The vine can grow up to 30 m in length, twining on other plants for support.

==Phytochemicals==
===Alkaloids===
Caapi contains these harmala alkaloids:

- Harmine, 0.31–8.43%
- Harmaline, 0.03–0.83%
- Tetrahydroharmine, 0.05–2.94%

These alkaloids of the beta-carboline class act as monoamine oxidase inhibitors. The MAOIs allow the primary psychoactive compound, DMT, which is introduced from the other common ingredient in ayahuasca Psychotria viridis, to be orally active. The constituents that may be responsible for the hallucinogenic activity of B. caapi include harmaline, tetrahydroharmine, and to a lesser extent, harmine.
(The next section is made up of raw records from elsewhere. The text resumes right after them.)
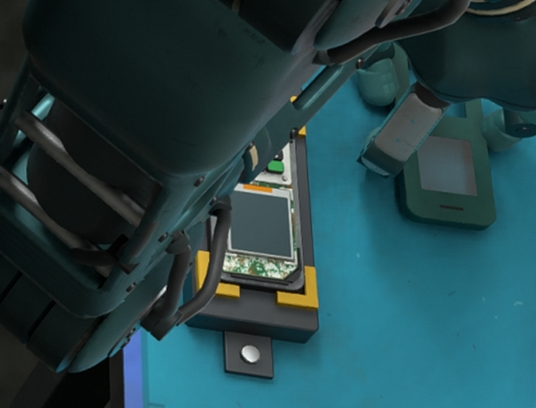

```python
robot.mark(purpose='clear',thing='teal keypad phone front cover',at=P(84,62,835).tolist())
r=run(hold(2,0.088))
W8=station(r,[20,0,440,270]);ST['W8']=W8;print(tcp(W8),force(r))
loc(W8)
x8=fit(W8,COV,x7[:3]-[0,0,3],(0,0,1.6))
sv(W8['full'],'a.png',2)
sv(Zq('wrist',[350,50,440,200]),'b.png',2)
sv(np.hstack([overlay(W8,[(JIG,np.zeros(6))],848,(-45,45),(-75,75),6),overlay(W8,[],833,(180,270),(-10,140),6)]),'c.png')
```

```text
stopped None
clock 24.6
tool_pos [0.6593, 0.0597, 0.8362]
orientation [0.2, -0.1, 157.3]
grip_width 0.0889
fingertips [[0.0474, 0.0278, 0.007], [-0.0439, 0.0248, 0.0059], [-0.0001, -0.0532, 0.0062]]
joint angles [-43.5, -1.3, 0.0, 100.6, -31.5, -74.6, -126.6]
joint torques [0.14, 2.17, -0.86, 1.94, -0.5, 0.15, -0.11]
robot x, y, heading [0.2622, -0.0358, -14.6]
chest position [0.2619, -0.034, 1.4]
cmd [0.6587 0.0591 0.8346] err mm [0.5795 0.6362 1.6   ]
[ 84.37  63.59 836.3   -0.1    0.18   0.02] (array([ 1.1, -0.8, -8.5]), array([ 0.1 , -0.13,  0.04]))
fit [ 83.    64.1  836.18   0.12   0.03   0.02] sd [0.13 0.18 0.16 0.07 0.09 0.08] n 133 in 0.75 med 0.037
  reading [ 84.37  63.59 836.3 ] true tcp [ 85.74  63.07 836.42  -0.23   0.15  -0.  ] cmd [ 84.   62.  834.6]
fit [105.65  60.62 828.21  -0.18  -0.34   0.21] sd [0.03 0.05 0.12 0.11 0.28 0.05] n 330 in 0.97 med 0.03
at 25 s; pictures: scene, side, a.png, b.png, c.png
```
The stems contain 0.11–0.83% beta-carbolines, with harmine and tetrahydroharmine as the major components.
Alkaloids are present in all parts of the plant.

=== Polyphenols ===
In addition to beta-carbolines, caapi is known to contain proanthocyanidins, epicatechin, and procyanidin B2.

==History==
The first mentions of caapi come from early Spanish and Portuguese explorers and missionaries who visited South America in the 16th century, describing ayahuasca brews as "diabolic" and dangerous decoctions.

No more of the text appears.